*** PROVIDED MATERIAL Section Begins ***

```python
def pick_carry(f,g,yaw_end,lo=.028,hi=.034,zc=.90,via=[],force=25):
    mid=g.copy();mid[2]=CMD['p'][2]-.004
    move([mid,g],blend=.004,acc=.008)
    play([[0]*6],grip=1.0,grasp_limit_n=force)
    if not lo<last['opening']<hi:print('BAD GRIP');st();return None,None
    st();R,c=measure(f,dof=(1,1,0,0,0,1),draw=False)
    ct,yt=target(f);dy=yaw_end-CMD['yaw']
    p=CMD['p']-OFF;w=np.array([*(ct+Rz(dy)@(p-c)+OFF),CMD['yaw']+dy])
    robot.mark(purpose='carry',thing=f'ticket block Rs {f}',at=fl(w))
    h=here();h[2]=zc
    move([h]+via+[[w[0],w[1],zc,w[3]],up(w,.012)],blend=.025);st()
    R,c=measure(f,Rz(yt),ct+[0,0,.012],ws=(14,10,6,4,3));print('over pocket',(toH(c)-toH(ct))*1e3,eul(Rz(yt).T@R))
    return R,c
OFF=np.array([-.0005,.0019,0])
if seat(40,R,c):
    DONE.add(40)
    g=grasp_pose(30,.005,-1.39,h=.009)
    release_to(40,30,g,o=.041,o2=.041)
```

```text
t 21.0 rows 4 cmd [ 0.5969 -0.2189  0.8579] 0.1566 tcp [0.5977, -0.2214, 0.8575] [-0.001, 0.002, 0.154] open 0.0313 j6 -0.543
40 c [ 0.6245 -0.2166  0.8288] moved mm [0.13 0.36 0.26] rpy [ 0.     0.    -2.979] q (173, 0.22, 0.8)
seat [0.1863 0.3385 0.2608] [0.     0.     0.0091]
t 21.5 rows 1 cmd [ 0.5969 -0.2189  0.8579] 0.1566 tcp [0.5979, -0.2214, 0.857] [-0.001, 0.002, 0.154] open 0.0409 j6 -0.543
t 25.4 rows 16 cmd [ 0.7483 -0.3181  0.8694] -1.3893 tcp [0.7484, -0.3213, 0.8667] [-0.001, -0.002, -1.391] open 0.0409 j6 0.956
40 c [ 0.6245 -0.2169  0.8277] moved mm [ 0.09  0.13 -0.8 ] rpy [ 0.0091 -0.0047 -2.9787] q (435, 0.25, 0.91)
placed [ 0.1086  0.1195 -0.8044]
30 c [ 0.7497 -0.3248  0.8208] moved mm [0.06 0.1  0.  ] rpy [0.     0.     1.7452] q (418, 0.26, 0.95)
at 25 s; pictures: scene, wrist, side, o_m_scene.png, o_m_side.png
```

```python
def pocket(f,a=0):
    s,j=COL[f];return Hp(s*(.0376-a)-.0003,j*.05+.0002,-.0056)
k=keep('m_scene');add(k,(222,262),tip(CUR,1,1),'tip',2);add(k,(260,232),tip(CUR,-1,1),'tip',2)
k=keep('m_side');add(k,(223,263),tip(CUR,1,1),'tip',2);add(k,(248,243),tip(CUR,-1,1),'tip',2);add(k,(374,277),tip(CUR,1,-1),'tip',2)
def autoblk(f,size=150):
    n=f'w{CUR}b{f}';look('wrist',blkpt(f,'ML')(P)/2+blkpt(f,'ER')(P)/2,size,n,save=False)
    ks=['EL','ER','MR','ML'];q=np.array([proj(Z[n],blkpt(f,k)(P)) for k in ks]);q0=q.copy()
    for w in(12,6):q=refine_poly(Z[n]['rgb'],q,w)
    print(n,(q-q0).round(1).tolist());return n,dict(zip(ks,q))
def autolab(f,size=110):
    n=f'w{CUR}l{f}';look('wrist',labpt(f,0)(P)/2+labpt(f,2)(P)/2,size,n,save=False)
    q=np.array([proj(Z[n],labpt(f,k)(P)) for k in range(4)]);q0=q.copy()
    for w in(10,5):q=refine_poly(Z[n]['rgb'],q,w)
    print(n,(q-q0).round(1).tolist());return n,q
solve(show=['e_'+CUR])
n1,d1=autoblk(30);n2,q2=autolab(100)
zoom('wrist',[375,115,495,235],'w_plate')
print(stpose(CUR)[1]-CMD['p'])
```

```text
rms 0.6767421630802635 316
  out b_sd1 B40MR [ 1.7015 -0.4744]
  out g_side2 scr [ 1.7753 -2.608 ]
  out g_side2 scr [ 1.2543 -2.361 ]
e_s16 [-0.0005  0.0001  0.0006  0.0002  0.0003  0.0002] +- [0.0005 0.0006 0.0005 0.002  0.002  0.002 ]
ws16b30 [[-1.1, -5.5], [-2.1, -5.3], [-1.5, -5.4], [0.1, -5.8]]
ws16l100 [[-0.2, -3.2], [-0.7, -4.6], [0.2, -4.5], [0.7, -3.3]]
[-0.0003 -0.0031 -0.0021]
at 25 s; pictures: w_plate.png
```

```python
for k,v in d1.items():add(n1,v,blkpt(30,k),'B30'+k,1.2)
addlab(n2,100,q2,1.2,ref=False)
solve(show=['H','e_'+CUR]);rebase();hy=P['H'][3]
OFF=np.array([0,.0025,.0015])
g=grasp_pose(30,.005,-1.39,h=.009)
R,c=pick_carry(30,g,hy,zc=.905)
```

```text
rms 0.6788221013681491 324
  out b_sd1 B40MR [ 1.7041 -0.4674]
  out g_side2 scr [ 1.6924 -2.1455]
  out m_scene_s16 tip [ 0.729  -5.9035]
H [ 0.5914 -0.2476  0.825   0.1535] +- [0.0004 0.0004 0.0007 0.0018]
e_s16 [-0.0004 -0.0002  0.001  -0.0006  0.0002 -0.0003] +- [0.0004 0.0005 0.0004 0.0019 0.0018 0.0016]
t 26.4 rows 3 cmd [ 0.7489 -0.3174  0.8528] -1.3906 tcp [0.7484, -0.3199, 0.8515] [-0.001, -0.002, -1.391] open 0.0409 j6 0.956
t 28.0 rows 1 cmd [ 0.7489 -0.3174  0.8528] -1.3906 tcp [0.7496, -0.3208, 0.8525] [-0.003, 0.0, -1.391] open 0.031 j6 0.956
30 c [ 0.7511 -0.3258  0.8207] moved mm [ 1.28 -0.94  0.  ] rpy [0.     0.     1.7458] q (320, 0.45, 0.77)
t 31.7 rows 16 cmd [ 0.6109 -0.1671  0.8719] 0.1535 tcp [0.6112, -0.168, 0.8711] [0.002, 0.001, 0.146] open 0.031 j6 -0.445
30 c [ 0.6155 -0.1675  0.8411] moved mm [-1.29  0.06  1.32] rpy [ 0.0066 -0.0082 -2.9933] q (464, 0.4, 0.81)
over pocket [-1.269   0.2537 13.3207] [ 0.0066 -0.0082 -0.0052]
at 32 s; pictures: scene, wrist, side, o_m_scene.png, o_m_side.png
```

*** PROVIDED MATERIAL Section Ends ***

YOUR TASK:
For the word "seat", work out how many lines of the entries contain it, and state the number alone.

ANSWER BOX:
2